National
In yet another turnaround, government to allow one to two repatriation flights a day
Cabinet decision comes days after a decision not to bring back any migrant workers citing lack of quarantine and less than two weeks after limiting the number of returnees to 500 a day.Tika R Pradhan
Resorting to further vacillation over the repatriation of the migrant workers awaiting to return home, the Cabinet on Thursday decided to allow one or two flights a day into the country.
The Cabinet meeting has decided to direct four ministers including Deputy Prime Minister Ishwor Pokhrel, Home Minister Ram Bahadur Thapa, Health Minister Bhanubhakta Dhakal and Finance Minister Yubaraj Khatiwada to make necessary decisions and arrangements of the international flights.
The government may come up with a concrete decision on Friday, according to a source familiar with the matter.
This is the fourth different decision the government has made over repatriation of workers over a period of two weeks.
First, the government had extended the repatriation flights up to August 30, allowing at least a dozen of flights daily.

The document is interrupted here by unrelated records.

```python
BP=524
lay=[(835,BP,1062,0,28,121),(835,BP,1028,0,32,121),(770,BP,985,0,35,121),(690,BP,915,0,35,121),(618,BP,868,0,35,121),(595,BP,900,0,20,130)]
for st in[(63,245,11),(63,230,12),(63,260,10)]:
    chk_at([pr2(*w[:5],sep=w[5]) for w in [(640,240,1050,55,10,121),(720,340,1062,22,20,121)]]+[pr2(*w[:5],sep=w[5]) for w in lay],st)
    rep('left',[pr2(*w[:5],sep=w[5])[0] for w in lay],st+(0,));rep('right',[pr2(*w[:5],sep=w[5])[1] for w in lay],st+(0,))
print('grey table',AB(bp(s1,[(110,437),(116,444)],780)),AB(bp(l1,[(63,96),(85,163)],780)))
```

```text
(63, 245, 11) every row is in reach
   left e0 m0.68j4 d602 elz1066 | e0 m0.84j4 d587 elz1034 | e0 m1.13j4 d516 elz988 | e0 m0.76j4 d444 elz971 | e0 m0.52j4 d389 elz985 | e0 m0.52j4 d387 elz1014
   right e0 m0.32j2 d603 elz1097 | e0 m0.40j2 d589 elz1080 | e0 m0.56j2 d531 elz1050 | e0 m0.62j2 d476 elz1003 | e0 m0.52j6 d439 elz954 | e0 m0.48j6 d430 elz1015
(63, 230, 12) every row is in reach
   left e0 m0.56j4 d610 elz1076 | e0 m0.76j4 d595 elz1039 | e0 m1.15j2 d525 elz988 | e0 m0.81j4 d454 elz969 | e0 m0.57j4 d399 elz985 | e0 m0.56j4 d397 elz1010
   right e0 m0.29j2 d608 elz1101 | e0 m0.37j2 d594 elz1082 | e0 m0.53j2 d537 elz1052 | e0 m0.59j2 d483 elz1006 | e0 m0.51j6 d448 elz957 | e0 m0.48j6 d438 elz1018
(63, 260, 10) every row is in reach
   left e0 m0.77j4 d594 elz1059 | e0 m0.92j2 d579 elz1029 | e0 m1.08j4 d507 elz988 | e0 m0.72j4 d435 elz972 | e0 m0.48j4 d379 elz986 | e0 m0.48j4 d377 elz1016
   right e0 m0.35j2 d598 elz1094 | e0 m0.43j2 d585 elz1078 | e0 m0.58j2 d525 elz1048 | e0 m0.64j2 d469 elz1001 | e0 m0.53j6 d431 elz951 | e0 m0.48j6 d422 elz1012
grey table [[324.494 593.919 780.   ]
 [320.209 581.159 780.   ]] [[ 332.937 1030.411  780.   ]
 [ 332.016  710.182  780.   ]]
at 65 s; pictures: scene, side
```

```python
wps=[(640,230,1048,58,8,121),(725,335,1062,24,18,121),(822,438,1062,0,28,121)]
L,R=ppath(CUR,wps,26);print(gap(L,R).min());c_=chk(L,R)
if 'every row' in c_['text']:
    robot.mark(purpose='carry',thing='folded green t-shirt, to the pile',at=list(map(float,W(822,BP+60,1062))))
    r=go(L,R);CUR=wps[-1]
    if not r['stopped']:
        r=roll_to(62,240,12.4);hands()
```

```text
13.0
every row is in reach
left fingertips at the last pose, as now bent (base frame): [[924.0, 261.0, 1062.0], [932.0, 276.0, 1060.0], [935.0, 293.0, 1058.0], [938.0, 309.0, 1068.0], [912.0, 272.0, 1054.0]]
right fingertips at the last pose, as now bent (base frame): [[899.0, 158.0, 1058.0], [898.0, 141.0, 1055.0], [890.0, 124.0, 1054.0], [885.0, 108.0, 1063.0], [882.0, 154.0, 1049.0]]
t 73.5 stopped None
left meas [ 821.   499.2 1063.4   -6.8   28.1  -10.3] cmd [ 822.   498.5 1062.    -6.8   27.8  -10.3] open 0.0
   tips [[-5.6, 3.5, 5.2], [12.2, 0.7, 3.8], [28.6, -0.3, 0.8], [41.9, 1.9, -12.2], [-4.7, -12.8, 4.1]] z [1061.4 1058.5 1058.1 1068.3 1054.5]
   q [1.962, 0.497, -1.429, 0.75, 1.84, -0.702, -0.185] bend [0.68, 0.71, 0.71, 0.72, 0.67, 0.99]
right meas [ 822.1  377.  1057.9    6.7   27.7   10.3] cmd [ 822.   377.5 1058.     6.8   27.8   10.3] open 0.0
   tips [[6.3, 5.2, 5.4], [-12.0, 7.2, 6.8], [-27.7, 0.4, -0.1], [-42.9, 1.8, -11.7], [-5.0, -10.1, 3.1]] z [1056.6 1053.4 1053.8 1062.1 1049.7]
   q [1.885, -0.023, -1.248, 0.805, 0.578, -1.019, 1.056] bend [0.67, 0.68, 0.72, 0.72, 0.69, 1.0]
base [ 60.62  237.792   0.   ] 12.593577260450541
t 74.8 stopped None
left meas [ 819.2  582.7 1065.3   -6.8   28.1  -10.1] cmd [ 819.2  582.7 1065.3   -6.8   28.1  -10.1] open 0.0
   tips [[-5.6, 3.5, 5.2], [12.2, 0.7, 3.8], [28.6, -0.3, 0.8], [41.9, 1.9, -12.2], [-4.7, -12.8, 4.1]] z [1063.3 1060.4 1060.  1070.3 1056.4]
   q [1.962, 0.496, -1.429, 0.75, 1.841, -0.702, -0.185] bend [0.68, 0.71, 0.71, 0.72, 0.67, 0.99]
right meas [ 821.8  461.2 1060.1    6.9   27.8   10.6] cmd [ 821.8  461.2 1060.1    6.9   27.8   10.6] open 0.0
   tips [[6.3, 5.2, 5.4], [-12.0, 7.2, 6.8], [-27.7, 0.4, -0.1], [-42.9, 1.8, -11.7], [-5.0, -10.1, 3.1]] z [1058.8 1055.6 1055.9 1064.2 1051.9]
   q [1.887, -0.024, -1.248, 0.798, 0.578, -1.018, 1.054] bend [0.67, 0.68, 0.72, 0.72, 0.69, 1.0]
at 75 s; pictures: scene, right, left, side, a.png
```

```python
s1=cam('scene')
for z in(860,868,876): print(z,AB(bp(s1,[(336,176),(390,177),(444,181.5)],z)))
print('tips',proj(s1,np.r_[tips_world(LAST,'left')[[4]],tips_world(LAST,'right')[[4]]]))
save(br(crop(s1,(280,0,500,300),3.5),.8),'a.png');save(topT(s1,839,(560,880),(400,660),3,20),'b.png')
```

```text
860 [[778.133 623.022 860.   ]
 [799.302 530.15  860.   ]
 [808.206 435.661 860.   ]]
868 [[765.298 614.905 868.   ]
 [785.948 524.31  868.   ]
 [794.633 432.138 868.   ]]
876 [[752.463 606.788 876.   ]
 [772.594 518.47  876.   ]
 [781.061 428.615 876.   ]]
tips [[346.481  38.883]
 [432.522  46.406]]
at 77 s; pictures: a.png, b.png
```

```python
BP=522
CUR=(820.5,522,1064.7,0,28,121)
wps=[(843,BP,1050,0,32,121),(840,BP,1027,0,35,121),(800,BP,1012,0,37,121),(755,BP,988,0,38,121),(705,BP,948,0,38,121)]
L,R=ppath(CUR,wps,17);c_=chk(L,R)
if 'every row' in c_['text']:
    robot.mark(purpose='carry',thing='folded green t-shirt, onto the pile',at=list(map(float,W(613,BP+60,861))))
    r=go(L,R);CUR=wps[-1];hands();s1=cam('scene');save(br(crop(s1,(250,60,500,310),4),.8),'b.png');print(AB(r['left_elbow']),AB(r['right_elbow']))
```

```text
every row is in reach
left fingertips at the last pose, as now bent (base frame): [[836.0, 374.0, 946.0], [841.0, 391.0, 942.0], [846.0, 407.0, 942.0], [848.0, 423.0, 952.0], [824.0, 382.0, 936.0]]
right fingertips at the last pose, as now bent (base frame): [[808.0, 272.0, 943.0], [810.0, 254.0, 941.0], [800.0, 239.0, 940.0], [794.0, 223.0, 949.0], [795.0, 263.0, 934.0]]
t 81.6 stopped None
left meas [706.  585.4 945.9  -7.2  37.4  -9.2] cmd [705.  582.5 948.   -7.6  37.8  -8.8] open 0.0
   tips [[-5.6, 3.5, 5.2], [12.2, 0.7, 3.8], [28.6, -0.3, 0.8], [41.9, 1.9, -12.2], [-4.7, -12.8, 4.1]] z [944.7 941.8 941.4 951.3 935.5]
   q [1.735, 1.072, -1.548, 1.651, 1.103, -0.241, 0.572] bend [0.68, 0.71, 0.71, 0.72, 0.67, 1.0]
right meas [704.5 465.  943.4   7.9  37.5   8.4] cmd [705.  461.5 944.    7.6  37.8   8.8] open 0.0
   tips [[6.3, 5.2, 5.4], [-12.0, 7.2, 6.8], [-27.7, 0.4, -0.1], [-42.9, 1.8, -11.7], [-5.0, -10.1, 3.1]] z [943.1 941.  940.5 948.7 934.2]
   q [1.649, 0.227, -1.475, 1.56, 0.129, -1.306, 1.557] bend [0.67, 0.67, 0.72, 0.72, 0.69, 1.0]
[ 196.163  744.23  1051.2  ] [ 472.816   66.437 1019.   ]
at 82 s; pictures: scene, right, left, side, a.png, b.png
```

Then it imposed a daily quota of bringing 500 migrant workers—300 of them on the recommendations by Nepali missions abroad and 200 under the Foreign Employment Welfare Fund repatriation programme which covers their airfare.
But on Monday, citing a sudden rise in coronavirus cases, the government decided to completely stop the repatriation flights.
The decision, however, faced criticism, and on Thursday, the fourth decision came, saying the government may allow one or two flights a day.
At least two ministers told the Post that the Cabinet decided to limit the daily rescue flight to one to two.
“With no proper arrangements to manage them after they return, the government has decided to limit the rescue flights,” Tourism Minister Yogesh Bhattarai told the Post. “Since the returnees have to stay at hotels in quarantine at their own expenses, we have decided to limit the flights.”
It was Bhattarai who had been given responsibility by the Covid Crisis Management Centre to arrange quarantine facilities for the Nepalis returning home. Accordingly, the government had published the names of around 65 hotels where quarantine facilities were set up.
The government had negotiated the rate that ranged from Rs2,000 to Rs8,000 per night, depending on the standard of the hotels.
According to hoteliers, only a few hotels were used as quarantine facilities and they were partially occupied by health workers.
Rameshwor Raya Yadav, minister for labour, employment and social security, said returnees having PCR reports not older than 72 hours would be sent home but others would be kept in quarantine for seven days and their PCR test would be conducted.
All those coming from abroad will be quarantined if they do not have results of PCR tests, another minister told the Post.
Earlier on Monday, the Covid Crisis Management Centre had announced that since coronavirus cases have increased in recent days and local levels have issued prohibitory orders, there has been no information on available hotels for quarantining the returnees.
“Hence, all flights should be suspended,” the Committee wrote to the Ministry of Tourism and Civil Aviation.
Migrant workers who had already reached the airport in the United Arab Emirates were disappointed and the Nepal Airlines flight that had gone to bring them had returned empty.
A wide body jet of Nepal Airlines can accommodate 274 passengers.
On August 10, the Cabinet decided to allow only 500 migrant workers to return home per day.
The decision had come under fire from labour migration experts and the National Human Rights Commission saying that at that rate, it would take months before the migrants returned home.
Government spokesperson Yubaraj Khatiwada told a recent press briefing that nearly 45,000 migrant workers have registered themselves with Nepali embassies and missions abroad to return home. With two flights a day, it would take months for them to return.
According to an estimate by the National Human Rights Commission, in addition to hundreds of thousands awaiting repatriation, visas of about 1,500 Nepali workers are expiring every day.
Earlier this week the United Arab Emirates announced that foreign workers in the country whose visas had expired before March would have to leave the country by November 17 or else face punishment and fines.
Thursday's Cabinet also decided to set up 10,000 isolation beds in Kathmandu Valley, screen people in areas with the high number of coronavirus cases and direct local authorities to impose prohibitory orders in districts with more than 200 cases.